Di ketika itu ia jadi seorang insan yang mendekati Zarathustra dalam puisi Nietzsche: seorang yang berseru kepada langit, lantaran langit yakni meja para yang kuasa kawasan dadu kahyangan dilontarkan. Baginya hidup menyerupai angkasa yang murni: terlepas dari jaring-jaring logika yang mematoknya dengan “tujuan”, dengan “arah”, logika yang menambatnya ke dalam kekerabatan kausalitas. Di angkasa yang telanjang murni, yang bergerak yakni ketidak-pastian. Yudhistira mendapatkan itu. Dalam pengertian Deleuze, yang membaca Zarahustra dengan baik, sang sulung Pandawa justru bukan “pemain dadu yang buruk”. Pemain dadu yang jelek masuk gelanggang dengan bersenjata teori probablilitas. Yudhistira tidak.
Saya kira itulah sebabnya, 13 tahun yang lalu, ia terima tantangan para Kurawa untuk bermain dadu, dengan sikap tawakal yang membingungkan. Ia mau menghadapi lawan judi yang tangguh dan curang, Sengkuni.

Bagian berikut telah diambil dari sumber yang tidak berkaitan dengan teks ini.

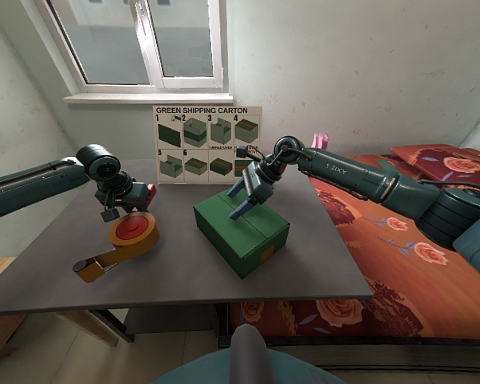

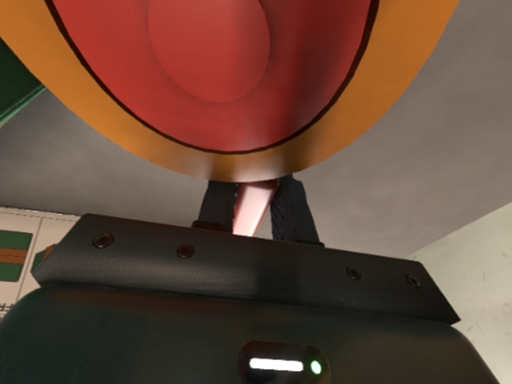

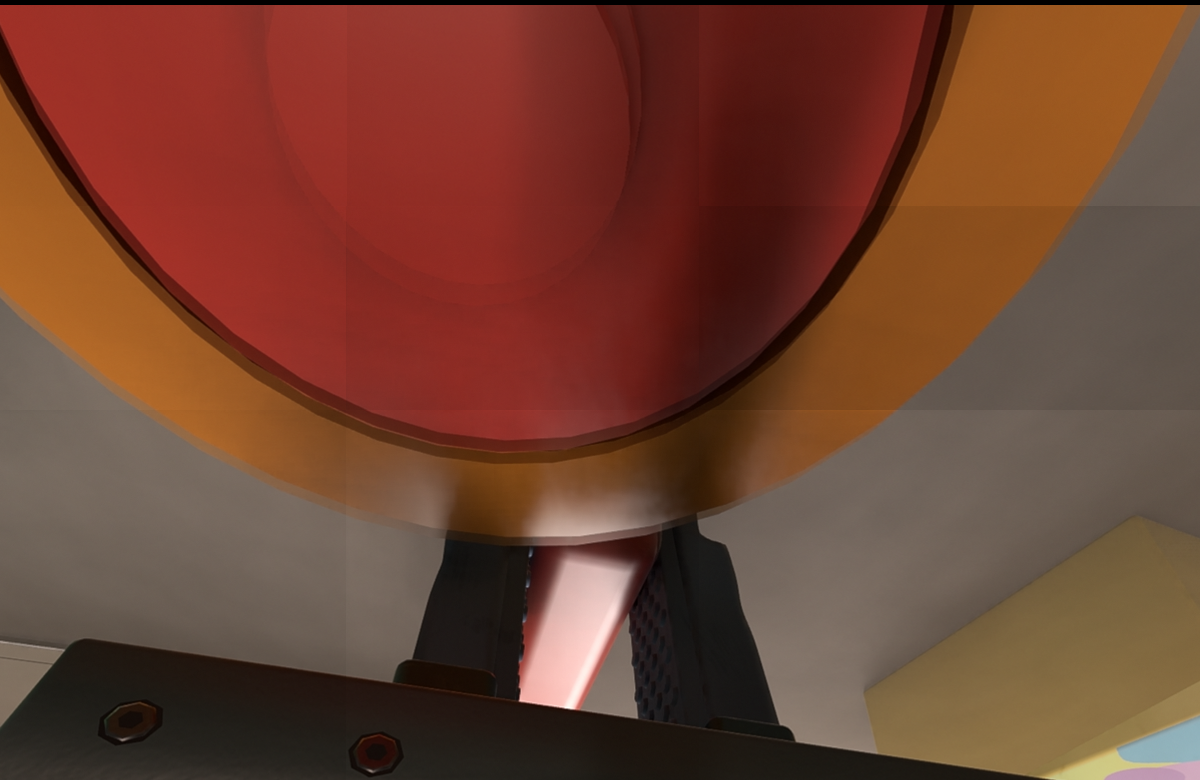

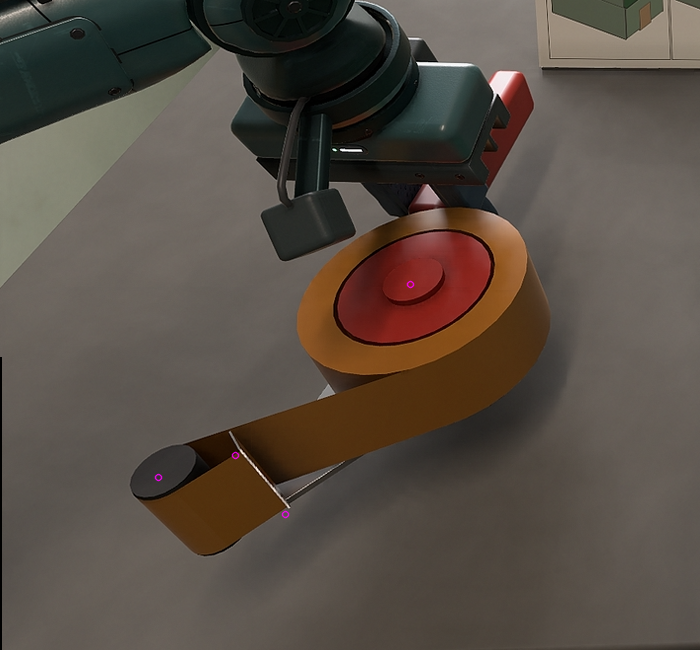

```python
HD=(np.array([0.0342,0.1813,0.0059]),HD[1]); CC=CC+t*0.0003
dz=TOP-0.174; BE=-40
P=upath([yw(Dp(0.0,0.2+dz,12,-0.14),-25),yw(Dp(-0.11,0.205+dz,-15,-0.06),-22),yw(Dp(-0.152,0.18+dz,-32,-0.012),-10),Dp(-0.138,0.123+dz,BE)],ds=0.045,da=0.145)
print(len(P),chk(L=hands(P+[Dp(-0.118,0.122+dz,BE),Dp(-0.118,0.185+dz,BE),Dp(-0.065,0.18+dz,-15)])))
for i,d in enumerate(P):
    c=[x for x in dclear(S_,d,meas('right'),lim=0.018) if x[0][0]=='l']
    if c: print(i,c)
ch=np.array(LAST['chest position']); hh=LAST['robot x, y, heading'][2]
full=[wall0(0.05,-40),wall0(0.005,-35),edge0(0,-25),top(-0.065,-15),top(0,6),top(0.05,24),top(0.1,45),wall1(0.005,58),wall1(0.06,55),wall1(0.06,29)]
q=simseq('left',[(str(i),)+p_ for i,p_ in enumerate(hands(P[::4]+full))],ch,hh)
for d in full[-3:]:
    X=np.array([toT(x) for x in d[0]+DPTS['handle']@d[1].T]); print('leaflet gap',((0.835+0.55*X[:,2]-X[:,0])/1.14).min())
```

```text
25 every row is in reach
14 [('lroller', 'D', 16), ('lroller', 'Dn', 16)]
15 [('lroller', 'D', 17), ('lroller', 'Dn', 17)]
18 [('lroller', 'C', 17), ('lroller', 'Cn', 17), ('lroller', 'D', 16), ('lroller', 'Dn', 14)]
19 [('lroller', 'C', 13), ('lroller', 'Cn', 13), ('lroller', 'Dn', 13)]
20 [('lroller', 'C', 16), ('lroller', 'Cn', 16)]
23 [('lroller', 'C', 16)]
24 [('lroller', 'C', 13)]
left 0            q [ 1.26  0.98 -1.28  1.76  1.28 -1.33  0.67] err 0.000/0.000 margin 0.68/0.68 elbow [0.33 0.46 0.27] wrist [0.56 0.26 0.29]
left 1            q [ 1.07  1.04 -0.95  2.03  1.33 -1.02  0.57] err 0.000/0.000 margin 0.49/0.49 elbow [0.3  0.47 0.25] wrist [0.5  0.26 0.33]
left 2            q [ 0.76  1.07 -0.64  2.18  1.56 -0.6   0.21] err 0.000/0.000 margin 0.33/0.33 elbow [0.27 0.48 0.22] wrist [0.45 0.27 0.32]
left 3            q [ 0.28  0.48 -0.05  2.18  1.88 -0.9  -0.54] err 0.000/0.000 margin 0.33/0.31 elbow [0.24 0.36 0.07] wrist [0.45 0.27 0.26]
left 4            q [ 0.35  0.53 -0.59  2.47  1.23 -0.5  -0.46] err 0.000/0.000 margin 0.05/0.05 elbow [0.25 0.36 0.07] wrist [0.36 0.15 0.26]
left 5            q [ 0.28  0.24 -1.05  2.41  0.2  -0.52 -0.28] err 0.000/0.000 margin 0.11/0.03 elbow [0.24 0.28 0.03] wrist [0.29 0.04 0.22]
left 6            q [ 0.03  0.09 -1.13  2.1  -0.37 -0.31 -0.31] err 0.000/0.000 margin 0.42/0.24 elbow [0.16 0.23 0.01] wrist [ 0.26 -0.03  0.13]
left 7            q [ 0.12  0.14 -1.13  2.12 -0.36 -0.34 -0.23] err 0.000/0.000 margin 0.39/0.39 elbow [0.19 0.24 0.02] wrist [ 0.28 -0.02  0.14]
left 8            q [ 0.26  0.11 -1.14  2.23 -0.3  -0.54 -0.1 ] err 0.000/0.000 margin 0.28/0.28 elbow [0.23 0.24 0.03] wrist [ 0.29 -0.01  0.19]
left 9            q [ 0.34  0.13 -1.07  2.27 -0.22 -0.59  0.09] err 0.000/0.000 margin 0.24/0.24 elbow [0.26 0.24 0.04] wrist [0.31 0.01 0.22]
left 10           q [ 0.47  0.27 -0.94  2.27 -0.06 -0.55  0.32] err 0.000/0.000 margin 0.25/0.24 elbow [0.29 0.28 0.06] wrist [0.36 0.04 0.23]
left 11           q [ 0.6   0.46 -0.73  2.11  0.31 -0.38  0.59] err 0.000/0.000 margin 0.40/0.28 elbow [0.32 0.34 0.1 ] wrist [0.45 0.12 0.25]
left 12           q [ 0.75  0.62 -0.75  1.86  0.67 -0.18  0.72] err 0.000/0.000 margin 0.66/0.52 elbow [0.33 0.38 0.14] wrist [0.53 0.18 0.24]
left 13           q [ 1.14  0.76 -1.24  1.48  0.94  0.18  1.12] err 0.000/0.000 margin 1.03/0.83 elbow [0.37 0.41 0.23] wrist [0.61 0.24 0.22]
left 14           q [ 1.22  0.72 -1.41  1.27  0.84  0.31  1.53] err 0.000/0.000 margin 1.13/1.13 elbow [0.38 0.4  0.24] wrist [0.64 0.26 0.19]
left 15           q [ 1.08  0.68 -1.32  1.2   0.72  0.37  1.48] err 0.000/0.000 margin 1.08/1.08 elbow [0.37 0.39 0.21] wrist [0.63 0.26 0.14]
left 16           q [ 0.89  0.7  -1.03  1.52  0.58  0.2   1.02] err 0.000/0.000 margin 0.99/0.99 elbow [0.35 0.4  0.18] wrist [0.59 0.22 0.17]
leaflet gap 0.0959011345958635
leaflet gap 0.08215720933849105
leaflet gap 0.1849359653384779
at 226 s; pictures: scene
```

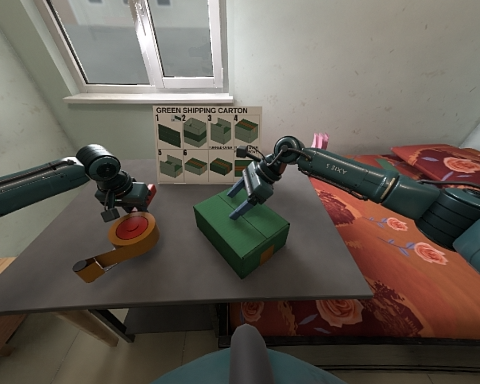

Ada memang yang mengatakan, Yudhistira melaksanakan semua itu lantaran ia menyukai perjudian, tapi bergotong-royong Mahabharata tak begitu terang di sini. Yang kita ketahui, Yudhistira tiba ke meja pertaruhan yang fatal itu – yang kelak jadi benih perang besar keluarga Bharata.
Ia tak berhitung dengan kalkulasi kemungkinan. Tak ada taktik mendapatkan tampilan dadu yang pas dengan yang ditebaknya. Ia cuma memandang ke langit-langit gelap, merasa tiap lontaran tak pernah sama, biarpun berkali-kali. Tiap kali dadu jatuh itu yakni kebetulan yang pasti tak sanggup diperhitungkan. Teori probabilitas terlampau menyederhanakannya.
Yudhistira berani, tapi bukannya tak ada duduk masalah di sini. Kesediannya menghilangkan diri sebagai subyek, dan mengalah kepada Nasib, ternyata tak membuatnya bisa menyentuh dunia di luar dirinya. Maka lakunya jadi cuilan dari kekejian: ia jadikan hartanya, kerajaannya, adik-adiknya, bahkan dirinya, dan balasannya isterinya, jadi barang taruhan. Semuanya jatuh ke tangan lawan.
Memang ia tampil dengan askesis yang kukuh: sanggup mendapatkan absurditas hidup seraya menghilangkan diri sebagai subyek yang menguasai hal ihwal. Tapi dalam tawakal itu ia tak tergerak oleh liyan, tak terpanggil untuk memikirkan sesama yang lain.
13 tahun kemudian ia berubah. Dari adegan di tepi telaga itu tampak, hari itu Yudhistira bukan lagi pelontar dadu yang lembek di depan Sengkuni. Nasib dan Kelak tak sanggup dikuasainya, tapi ia tak pasif. Ia bukan seonggok otomaton. Ia menentukan dengan sepenuh hati: Nakula. Ia korbankan cintanya kepada Bhima dan harapannya kepada Arjuna.
Artinya, ia hadir dalam subyektifitas yang kuat. Tapi ketika itu dharma-nya bukanlah aktualisasi “aku yang teguh”, melainkan kesetiaan kepada sesuatu yang tadi tersebut dalam kata, “Itu adil” — sesuatu yang mengakibatkan dirinya kukuh di momen yang menentukan itu, sesuatu yang menciptakan rasa hidup yang tak terhingga, dan dengan itu ia ingin dan sanggup memeluk sesama, melalui batas asal-usul. Ada yang asing di insiden itu: ia merasa ada harapan, cinta, dan kesediaan memberi, walau dalam cemas dan ketidak-lengkapan.
Sejak itu, dalam Mahabharata Yudhistira yakni ksatria yang ganjil. Ia naik tahta dan menganggap diri pendosa; begitu banyak insan dibunuh biar Kerajaan Indraprasta kembali ke tangan keluarga Pandhu. Baginya, sikap para ksatria, kasta para jagoan perang, mirip tingkah anjing yang memperebutkan sisa makanan. Ia tahu posisi raja dan panggilan dharma selalu akan bertentangan—dharma-caryã ca rãjyam nityam eva virudhyate.
Dengan demikian ia memang tak mematuhi hukum kitab suci wacana manusia, kasta dan perannya. Tapi mirip dikatakannya kepada bunyi mistik di tepi danau itu, (saya kutip dari penceritaan Nyoman S.Pendit), “orang tak menjadi bijaksana hanya dengan mempelajari kitab-kitab suci”.